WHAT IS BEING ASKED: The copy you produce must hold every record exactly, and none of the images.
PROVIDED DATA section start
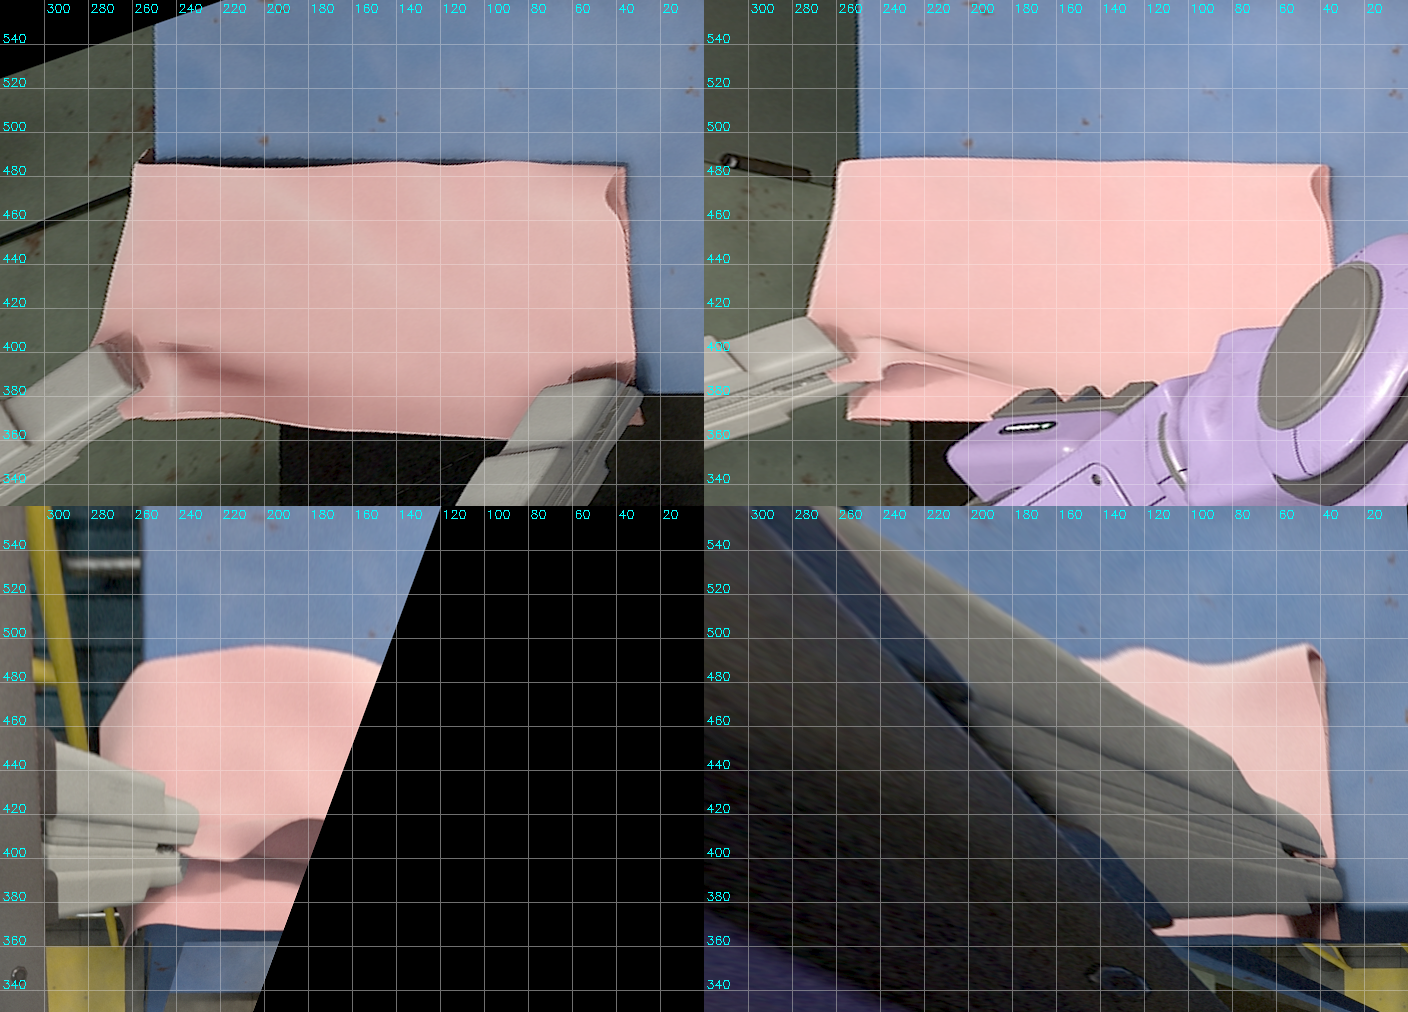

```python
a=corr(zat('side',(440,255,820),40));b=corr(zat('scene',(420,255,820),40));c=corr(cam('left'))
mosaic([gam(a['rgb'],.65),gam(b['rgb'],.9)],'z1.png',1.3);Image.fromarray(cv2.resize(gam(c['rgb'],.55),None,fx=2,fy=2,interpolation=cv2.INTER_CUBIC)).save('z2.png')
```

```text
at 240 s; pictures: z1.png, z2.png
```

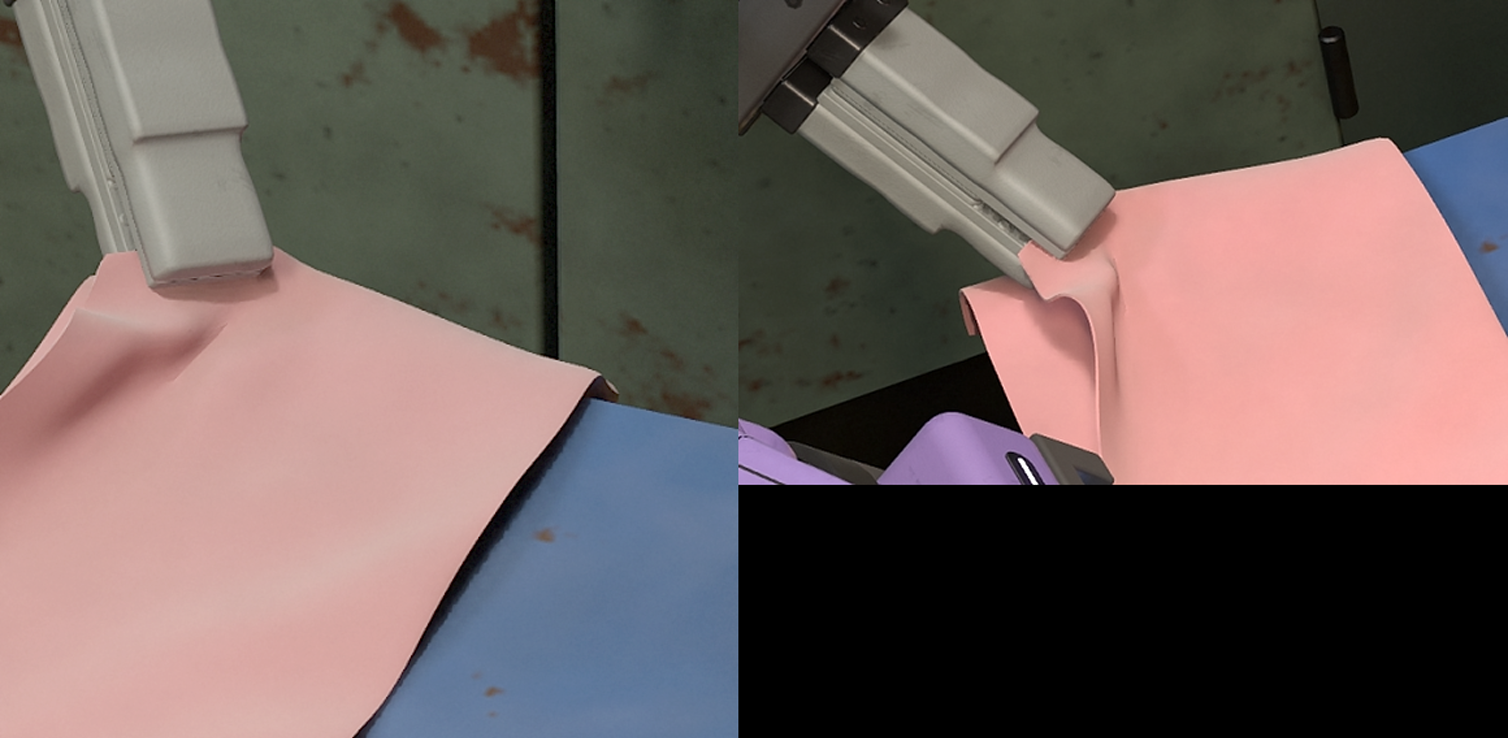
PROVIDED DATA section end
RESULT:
```python
a=corr(zat('side',(440,255,820),40));b=corr(zat('scene',(420,255,820),40));c=corr(cam('left'))
mosaic([gam(a['rgb'],.65),gam(b['rgb'],.9)],'z1.png',1.3);Image.fromarray(cv2.resize(gam(c['rgb'],.55),None,fx=2,fy=2,interpolation=cv2.INTER_CUBIC)).save('z2.png')
```

```text
at 240 s; pictures: z1.png, z2.png
```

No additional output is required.